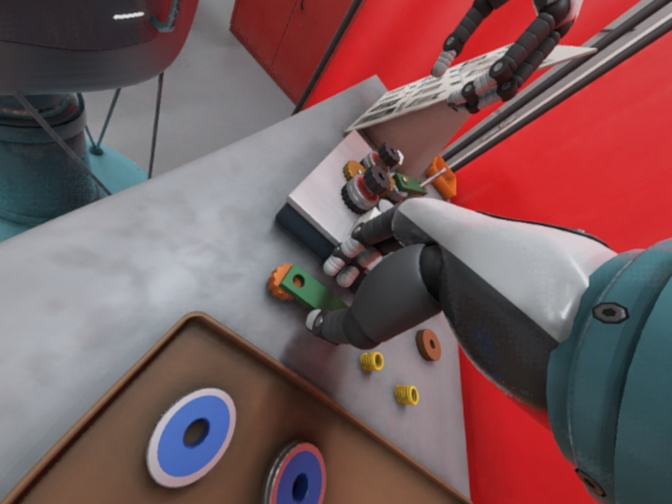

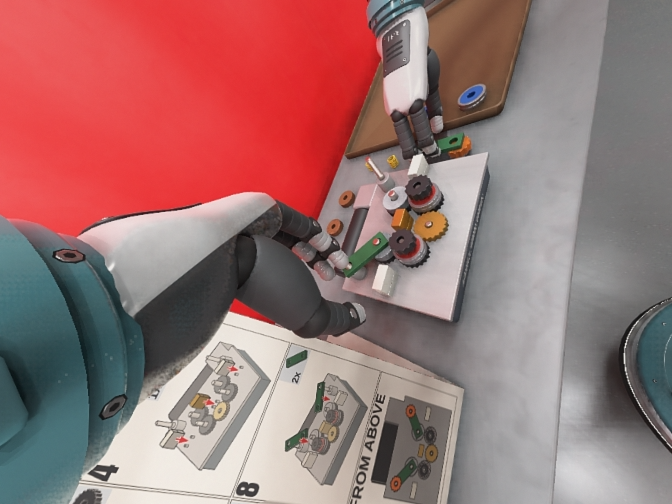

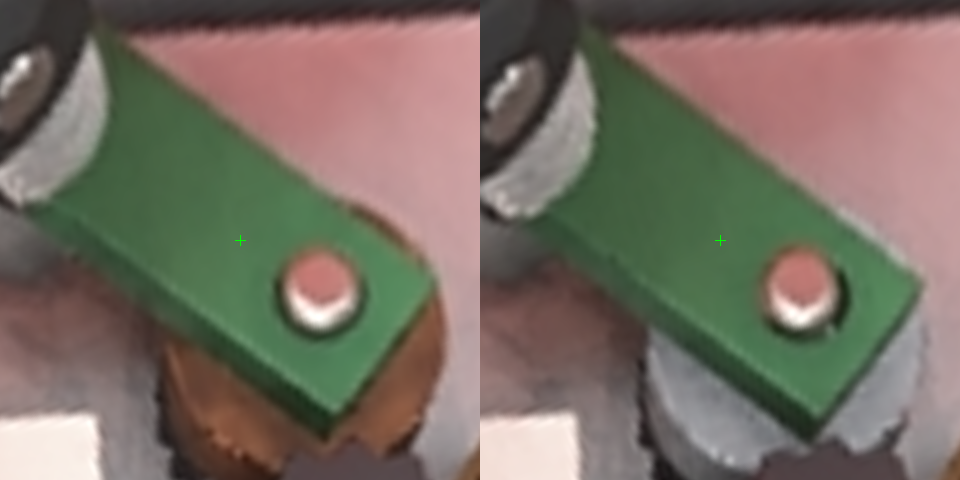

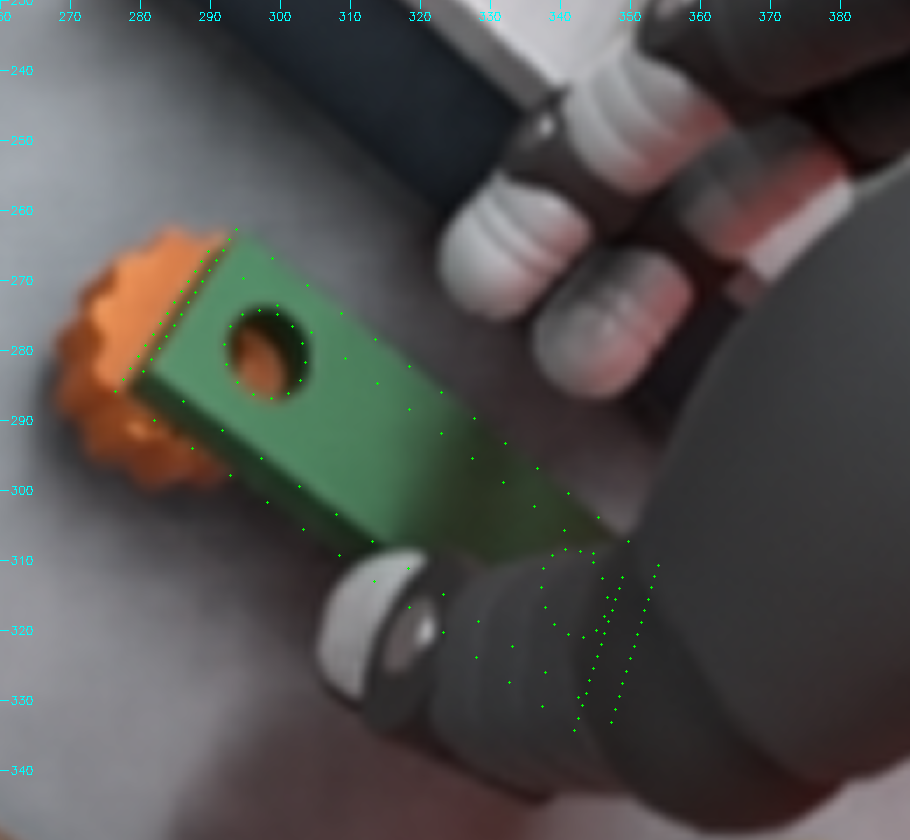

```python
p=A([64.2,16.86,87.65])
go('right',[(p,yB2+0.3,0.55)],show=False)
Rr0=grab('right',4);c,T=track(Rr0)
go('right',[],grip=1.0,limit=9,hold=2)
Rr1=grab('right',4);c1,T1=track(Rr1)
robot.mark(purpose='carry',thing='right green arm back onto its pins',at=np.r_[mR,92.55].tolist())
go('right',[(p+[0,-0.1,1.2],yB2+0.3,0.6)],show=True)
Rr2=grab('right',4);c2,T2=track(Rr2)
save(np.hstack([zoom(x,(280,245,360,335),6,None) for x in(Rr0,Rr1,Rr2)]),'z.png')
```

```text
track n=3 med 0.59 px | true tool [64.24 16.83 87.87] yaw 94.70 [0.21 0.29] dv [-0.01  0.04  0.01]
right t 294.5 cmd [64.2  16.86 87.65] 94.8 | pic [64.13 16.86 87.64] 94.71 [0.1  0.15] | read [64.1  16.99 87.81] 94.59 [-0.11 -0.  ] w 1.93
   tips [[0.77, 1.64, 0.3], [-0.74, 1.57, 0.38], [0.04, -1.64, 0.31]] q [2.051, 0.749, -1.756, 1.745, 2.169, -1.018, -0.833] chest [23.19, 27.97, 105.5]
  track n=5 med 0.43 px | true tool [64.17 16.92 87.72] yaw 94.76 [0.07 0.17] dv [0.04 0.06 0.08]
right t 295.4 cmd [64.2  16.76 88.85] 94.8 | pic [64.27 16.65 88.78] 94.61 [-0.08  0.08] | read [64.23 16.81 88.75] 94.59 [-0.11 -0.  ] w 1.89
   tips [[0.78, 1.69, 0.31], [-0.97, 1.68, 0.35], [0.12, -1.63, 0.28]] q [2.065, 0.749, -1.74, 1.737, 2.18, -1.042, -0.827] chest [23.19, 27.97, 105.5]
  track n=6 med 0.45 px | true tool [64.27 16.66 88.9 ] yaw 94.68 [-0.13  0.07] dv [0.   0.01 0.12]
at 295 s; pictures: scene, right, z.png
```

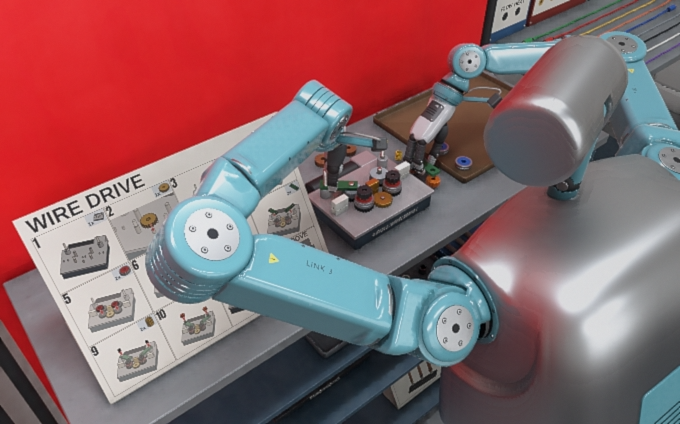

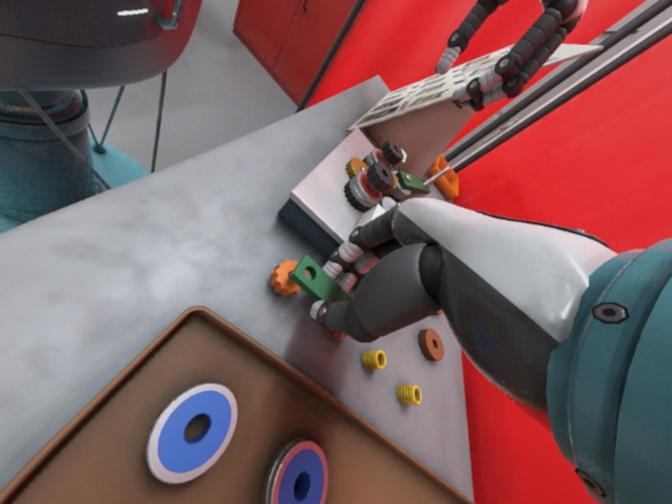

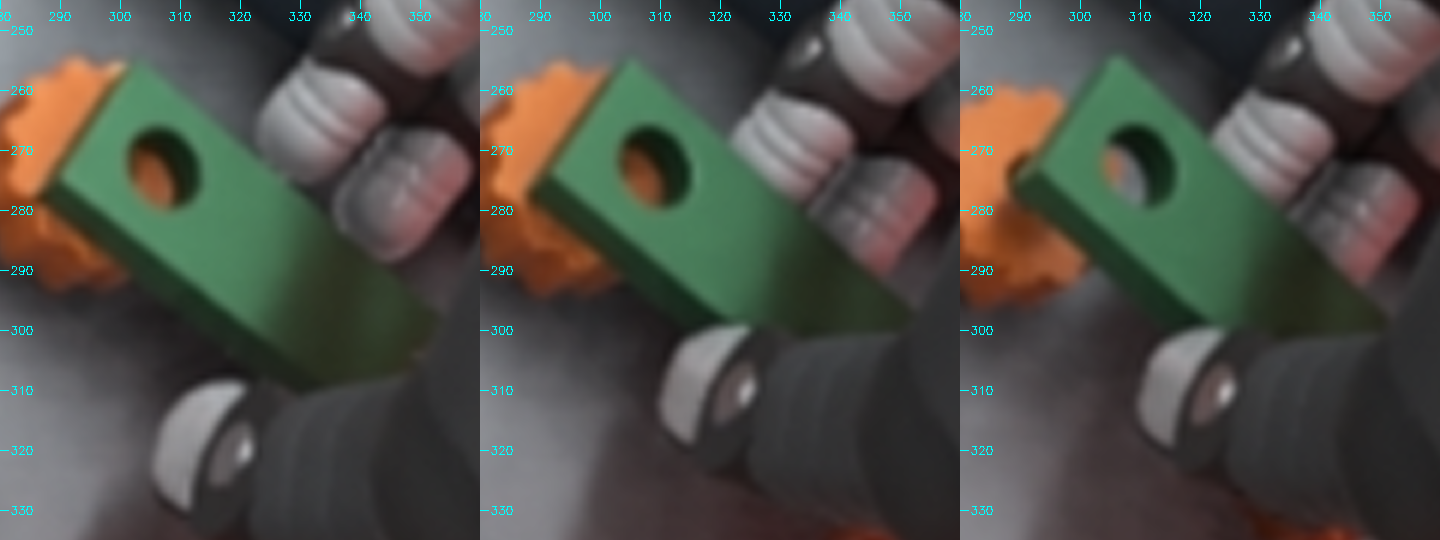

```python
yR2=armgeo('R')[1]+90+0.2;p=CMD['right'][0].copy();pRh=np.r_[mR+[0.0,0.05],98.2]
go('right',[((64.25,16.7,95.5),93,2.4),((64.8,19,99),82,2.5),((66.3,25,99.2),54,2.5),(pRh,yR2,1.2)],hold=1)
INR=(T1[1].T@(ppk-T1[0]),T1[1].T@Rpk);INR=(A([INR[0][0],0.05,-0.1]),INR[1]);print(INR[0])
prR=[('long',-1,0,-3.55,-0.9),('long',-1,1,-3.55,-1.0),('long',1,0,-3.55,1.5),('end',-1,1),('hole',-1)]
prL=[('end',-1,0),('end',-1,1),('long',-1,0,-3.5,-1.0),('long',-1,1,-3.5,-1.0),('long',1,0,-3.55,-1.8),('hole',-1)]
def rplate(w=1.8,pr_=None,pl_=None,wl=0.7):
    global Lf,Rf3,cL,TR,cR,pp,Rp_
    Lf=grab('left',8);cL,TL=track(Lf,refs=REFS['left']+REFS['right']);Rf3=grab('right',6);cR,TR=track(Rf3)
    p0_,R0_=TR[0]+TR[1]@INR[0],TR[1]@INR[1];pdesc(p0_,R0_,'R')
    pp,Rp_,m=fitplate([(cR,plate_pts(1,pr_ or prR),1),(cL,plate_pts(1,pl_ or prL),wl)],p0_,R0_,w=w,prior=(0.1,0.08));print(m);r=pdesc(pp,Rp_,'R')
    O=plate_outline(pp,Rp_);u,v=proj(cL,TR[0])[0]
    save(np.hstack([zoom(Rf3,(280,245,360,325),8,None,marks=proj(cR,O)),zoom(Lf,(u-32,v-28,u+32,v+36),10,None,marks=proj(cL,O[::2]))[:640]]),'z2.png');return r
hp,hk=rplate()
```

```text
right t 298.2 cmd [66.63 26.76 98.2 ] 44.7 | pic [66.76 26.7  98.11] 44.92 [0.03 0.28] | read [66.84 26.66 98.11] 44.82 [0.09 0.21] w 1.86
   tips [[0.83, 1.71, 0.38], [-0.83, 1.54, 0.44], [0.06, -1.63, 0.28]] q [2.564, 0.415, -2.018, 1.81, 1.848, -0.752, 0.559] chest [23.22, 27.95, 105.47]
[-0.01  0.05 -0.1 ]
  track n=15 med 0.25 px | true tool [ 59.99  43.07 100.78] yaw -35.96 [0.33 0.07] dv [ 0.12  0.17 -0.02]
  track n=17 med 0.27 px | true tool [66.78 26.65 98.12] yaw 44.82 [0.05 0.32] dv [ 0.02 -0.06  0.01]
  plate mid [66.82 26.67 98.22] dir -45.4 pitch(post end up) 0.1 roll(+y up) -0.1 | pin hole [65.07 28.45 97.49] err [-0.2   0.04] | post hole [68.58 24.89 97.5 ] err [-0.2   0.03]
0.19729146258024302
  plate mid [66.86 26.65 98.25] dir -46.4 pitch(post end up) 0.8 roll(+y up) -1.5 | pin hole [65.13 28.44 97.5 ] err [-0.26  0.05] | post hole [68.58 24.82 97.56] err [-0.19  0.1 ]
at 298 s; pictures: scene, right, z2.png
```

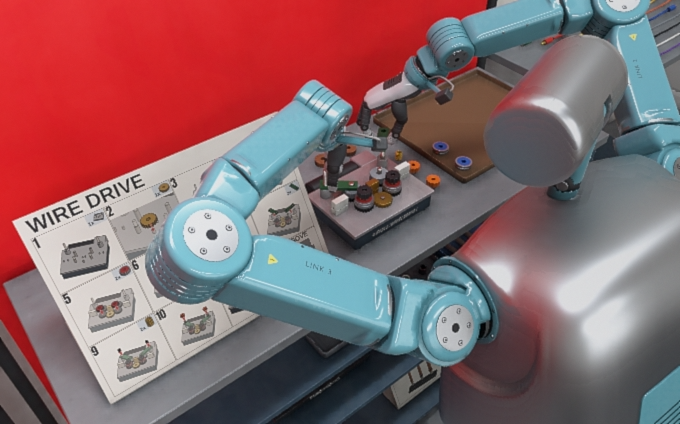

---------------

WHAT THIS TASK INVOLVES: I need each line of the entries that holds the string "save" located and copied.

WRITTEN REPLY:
save(np.hstack([zoom(x,(280,245,360,335),6,None) for x in(Rr0,Rr1,Rr2)]),'z.png')
    save(np.hstack([zoom(Rf3,(280,245,360,325),8,None,marks=proj(cR,O)),zoom(Lf,(u-32,v-28,u+32,v+36),10,None,marks=proj(cL,O[::2]))[:640]]),'z2.png');return r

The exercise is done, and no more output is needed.